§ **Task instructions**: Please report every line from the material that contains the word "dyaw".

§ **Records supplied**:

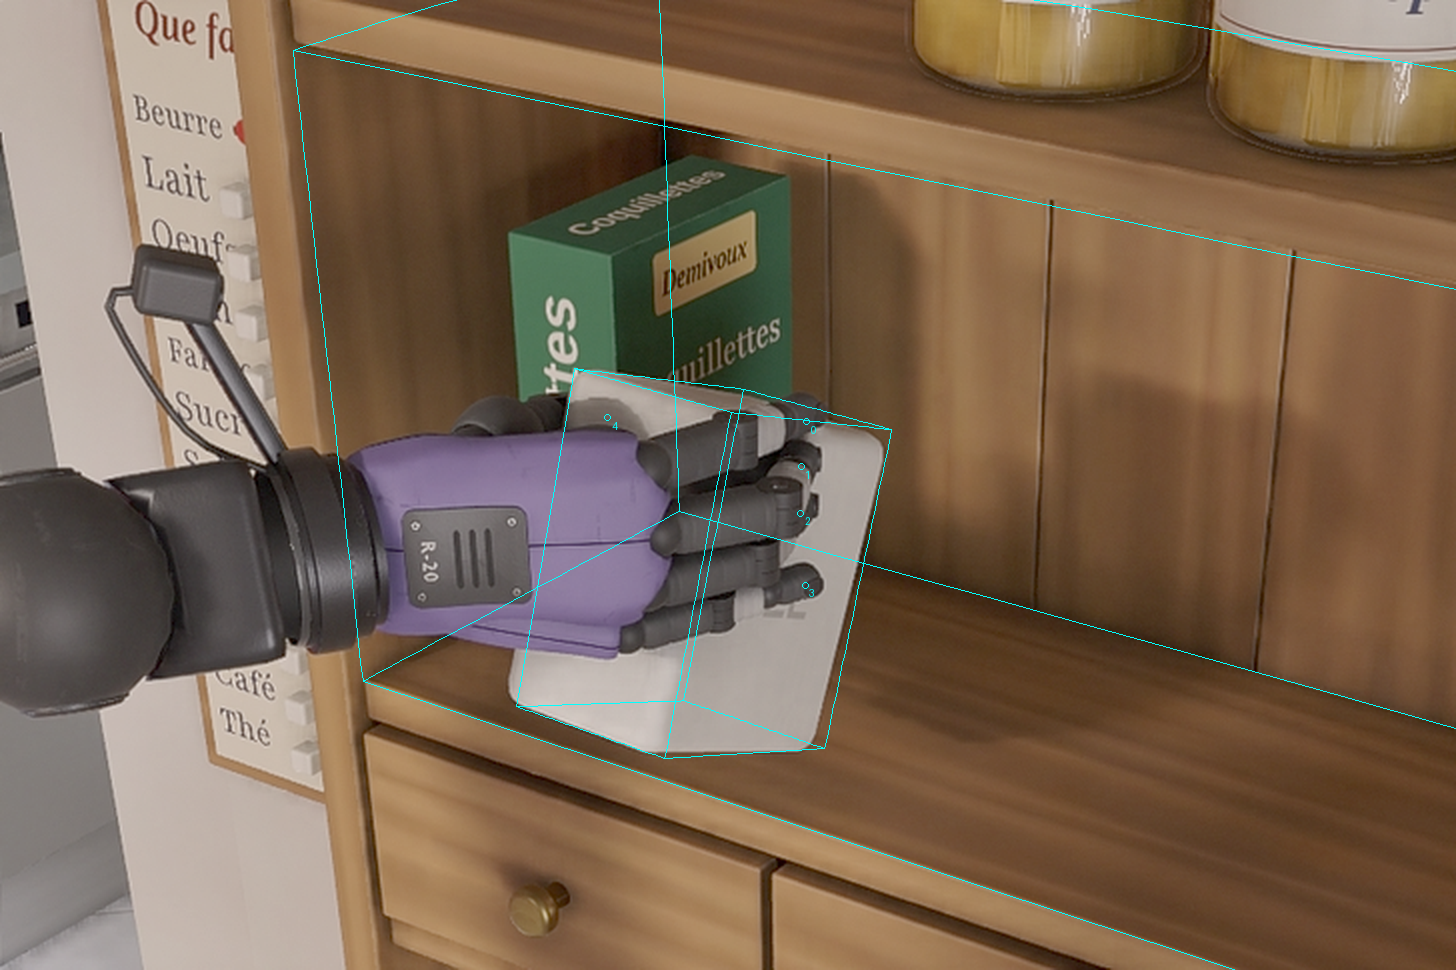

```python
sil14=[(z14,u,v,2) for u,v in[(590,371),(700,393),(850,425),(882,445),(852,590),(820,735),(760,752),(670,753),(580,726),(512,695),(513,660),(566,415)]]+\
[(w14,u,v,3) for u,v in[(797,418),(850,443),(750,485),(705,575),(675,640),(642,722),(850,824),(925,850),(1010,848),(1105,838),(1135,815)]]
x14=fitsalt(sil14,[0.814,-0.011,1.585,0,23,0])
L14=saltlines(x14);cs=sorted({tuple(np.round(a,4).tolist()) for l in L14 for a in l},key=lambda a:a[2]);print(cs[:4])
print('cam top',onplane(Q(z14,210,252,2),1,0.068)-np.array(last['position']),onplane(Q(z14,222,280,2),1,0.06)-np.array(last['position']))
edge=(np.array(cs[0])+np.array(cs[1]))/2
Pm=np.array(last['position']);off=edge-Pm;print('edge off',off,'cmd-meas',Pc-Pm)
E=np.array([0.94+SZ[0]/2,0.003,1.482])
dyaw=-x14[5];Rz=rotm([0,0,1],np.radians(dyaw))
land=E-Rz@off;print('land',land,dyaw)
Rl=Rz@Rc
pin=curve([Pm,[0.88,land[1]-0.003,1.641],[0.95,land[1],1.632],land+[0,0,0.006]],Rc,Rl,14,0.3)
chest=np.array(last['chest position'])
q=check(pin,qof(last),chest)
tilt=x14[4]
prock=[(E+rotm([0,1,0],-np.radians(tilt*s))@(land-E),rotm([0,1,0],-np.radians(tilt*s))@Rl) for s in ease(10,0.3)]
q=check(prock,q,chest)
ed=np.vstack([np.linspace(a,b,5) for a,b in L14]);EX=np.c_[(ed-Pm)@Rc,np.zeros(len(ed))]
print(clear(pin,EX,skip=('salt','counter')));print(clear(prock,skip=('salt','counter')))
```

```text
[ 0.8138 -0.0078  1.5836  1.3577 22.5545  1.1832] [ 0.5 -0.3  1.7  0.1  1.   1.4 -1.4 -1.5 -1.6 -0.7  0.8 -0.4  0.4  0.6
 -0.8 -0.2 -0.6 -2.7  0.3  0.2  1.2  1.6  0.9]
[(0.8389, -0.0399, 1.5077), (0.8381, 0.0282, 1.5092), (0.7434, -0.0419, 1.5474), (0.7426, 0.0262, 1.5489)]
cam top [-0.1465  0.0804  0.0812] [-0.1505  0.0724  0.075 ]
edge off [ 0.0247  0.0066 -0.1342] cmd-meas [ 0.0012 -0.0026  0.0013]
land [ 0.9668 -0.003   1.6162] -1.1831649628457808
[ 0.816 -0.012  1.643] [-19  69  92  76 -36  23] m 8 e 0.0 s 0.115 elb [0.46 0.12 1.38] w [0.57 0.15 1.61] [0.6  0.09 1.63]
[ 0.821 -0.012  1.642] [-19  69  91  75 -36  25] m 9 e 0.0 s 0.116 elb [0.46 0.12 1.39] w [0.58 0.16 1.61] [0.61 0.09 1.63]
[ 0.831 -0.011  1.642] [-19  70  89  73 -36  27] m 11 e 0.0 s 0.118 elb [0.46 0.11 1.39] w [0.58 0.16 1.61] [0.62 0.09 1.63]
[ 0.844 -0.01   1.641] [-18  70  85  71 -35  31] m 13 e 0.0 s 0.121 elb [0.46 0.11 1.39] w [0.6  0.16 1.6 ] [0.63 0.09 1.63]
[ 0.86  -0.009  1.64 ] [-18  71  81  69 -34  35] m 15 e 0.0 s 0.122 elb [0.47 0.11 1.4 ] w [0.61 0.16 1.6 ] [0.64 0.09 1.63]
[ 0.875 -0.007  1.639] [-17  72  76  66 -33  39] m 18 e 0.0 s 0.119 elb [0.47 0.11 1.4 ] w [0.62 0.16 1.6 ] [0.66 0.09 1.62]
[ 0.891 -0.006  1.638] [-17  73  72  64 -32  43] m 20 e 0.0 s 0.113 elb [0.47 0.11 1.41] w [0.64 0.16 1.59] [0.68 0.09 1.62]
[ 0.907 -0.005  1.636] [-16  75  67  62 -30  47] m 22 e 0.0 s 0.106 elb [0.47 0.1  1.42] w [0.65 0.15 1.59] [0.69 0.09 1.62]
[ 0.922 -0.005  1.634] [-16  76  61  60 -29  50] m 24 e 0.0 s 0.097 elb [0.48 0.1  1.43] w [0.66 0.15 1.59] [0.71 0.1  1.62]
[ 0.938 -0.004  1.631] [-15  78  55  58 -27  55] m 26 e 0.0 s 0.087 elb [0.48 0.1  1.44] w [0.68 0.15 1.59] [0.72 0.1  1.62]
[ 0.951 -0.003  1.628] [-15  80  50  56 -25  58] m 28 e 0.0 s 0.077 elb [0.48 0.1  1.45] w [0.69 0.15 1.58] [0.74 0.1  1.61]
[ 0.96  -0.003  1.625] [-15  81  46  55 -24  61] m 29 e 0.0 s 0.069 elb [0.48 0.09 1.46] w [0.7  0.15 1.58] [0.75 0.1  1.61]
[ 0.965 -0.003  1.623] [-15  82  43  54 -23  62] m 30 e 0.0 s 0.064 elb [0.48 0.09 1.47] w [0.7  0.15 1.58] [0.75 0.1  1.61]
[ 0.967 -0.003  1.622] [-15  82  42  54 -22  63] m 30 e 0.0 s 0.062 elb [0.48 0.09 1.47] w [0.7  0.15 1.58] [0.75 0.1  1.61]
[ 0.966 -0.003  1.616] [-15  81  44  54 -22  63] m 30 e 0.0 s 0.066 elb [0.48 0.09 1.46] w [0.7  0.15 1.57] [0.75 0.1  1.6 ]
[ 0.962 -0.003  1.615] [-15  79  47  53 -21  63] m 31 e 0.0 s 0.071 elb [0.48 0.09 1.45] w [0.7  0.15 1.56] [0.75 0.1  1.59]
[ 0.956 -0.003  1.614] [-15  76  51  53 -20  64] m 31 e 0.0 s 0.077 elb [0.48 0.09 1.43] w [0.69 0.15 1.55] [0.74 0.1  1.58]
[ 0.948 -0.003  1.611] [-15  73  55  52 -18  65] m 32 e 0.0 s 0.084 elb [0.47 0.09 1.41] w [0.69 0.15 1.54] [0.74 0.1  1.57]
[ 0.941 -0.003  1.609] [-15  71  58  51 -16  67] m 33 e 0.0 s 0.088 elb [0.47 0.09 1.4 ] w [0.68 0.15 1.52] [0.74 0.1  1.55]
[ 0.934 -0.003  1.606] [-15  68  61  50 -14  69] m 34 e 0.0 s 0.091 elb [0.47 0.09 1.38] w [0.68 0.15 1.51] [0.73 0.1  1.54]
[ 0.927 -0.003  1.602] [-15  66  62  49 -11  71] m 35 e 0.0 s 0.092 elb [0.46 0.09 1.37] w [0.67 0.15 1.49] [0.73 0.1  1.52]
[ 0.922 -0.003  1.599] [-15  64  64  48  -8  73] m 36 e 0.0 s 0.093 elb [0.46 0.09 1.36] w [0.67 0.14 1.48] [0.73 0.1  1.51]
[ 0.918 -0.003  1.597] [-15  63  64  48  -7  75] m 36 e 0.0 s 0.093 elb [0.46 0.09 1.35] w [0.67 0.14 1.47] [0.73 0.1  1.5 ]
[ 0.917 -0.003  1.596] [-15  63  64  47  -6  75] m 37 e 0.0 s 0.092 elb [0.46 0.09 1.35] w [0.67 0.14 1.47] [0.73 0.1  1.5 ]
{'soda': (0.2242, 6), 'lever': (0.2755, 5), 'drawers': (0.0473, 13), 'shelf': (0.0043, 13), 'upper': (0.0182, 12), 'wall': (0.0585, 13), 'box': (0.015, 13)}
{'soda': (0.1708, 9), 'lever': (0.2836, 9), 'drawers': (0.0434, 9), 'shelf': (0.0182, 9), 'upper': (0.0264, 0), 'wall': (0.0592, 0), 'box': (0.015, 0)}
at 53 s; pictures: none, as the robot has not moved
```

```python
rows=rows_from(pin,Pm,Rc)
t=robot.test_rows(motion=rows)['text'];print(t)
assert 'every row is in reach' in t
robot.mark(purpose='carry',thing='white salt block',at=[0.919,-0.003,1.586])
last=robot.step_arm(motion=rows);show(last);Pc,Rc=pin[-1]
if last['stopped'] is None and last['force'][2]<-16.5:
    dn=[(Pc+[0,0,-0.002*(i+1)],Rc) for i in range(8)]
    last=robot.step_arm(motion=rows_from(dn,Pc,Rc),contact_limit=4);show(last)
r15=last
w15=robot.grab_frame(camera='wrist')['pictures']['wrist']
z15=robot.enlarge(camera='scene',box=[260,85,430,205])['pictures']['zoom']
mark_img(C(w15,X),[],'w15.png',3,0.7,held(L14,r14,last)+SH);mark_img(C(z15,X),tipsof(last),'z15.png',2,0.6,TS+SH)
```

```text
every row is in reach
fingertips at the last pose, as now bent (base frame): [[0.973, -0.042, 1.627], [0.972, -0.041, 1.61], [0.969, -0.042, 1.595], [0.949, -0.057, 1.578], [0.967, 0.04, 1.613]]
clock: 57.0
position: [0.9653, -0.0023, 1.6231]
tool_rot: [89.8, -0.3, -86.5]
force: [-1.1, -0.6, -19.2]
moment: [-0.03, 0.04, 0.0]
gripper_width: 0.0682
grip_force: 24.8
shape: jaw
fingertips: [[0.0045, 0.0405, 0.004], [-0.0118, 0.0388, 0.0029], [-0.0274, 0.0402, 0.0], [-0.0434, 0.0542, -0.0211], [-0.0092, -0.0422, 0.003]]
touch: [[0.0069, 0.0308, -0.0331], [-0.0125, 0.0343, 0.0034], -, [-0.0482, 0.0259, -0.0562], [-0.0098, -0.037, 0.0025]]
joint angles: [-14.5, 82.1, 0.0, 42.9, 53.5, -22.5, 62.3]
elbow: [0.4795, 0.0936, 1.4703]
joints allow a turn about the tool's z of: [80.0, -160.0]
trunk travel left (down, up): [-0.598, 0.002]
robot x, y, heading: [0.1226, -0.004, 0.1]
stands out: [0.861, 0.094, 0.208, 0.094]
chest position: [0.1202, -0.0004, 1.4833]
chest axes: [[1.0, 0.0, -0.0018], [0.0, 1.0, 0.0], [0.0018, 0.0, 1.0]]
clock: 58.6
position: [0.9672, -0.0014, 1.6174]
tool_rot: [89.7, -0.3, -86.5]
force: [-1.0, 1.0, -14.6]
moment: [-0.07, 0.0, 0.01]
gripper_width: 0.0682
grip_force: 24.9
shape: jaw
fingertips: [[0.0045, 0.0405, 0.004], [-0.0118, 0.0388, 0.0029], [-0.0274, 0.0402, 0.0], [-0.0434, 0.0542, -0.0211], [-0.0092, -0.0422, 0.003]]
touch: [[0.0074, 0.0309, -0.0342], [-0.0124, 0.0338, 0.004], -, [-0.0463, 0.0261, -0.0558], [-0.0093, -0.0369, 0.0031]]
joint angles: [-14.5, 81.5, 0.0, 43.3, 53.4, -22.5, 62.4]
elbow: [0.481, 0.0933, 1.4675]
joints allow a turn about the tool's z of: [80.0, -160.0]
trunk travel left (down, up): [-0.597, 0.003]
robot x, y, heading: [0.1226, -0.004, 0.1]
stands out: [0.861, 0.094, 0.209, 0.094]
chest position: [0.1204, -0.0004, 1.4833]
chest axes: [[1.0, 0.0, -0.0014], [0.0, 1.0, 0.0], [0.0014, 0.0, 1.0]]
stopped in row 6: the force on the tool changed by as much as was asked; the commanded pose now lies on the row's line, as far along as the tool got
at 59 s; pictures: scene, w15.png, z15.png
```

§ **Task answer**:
dyaw=-x14[5];Rz=rotm([0,0,1],np.radians(dyaw))
land=E-Rz@off;print('land',land,dyaw)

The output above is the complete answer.